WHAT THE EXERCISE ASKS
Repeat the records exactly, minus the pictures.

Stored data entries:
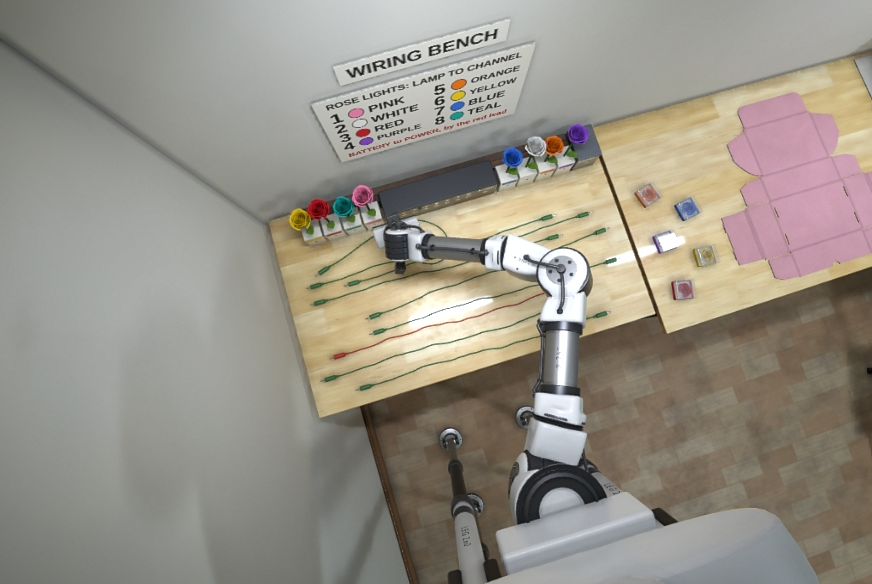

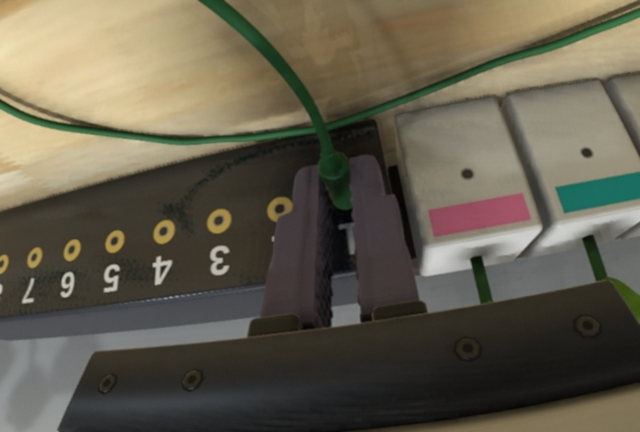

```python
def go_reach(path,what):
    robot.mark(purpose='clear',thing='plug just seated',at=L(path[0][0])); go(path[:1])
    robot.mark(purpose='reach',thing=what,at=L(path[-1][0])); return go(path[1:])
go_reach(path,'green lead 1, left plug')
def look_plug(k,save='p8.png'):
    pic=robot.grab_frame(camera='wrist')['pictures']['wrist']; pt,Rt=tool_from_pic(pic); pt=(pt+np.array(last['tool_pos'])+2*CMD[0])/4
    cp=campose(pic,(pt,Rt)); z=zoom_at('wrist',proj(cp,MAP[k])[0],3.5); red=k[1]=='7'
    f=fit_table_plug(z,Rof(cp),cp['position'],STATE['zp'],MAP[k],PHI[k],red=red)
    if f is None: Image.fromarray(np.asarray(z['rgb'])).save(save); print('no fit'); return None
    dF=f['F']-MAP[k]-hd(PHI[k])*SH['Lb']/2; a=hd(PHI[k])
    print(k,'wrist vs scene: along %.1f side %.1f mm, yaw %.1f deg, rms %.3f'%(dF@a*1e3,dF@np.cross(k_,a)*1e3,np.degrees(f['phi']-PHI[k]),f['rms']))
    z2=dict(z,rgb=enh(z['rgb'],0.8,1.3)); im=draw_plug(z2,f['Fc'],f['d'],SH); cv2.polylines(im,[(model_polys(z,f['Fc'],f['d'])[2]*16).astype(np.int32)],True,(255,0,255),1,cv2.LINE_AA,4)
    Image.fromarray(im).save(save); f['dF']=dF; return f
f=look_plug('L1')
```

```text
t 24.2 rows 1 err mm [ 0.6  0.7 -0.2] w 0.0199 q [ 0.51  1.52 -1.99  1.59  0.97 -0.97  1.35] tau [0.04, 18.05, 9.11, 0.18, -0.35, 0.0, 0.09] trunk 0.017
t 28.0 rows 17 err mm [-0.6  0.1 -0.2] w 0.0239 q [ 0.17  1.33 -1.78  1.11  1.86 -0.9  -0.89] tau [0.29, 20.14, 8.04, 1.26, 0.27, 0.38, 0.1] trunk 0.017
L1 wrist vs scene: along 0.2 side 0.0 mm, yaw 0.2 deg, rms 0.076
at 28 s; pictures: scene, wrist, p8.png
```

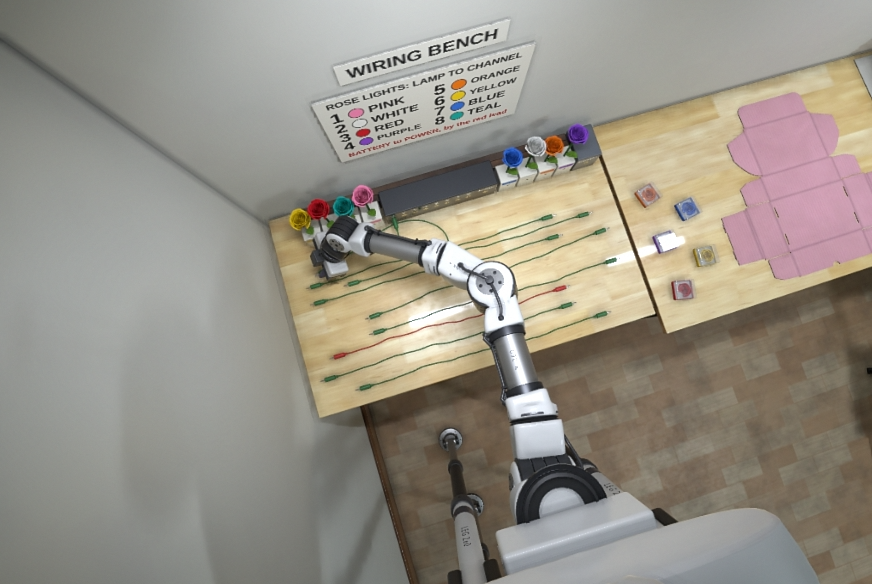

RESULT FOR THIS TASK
```python
def go_reach(path,what):
    robot.mark(purpose='clear',thing='plug just seated',at=L(path[0][0])); go(path[:1])
    robot.mark(purpose='reach',thing=what,at=L(path[-1][0])); return go(path[1:])
go_reach(path,'green lead 1, left plug')
def look_plug(k,save='p8.png'):
    pic=robot.grab_frame(camera='wrist')['pictures']['wrist']; pt,Rt=tool_from_pic(pic); pt=(pt+np.array(last['tool_pos'])+2*CMD[0])/4
    cp=campose(pic,(pt,Rt)); z=zoom_at('wrist',proj(cp,MAP[k])[0],3.5); red=k[1]=='7'
    f=fit_table_plug(z,Rof(cp),cp['position'],STATE['zp'],MAP[k],PHI[k],red=red)
    if f is None: Image.fromarray(np.asarray(z['rgb'])).save(save); print('no fit'); return None
    dF=f['F']-MAP[k]-hd(PHI[k])*SH['Lb']/2; a=hd(PHI[k])
    print(k,'wrist vs scene: along %.1f side %.1f mm, yaw %.1f deg, rms %.3f'%(dF@a*1e3,dF@np.cross(k_,a)*1e3,np.degrees(f['phi']-PHI[k]),f['rms']))
    z2=dict(z,rgb=enh(z['rgb'],0.8,1.3)); im=draw_plug(z2,f['Fc'],f['d'],SH); cv2.polylines(im,[(model_polys(z,f['Fc'],f['d'])[2]*16).astype(np.int32)],True,(255,0,255),1,cv2.LINE_AA,4)
    Image.fromarray(im).save(save); f['dF']=dF; return f
f=look_plug('L1')
```

```text
t 24.2 rows 1 err mm [ 0.6  0.7 -0.2] w 0.0199 q [ 0.51  1.52 -1.99  1.59  0.97 -0.97  1.35] tau [0.04, 18.05, 9.11, 0.18, -0.35, 0.0, 0.09] trunk 0.017
t 28.0 rows 17 err mm [-0.6  0.1 -0.2] w 0.0239 q [ 0.17  1.33 -1.78  1.11  1.86 -0.9  -0.89] tau [0.29, 20.14, 8.04, 1.26, 0.27, 0.38, 0.1] trunk 0.017
L1 wrist vs scene: along 0.2 side 0.0 mm, yaw 0.2 deg, rms 0.076
at 28 s; pictures: scene, wrist, p8.png
```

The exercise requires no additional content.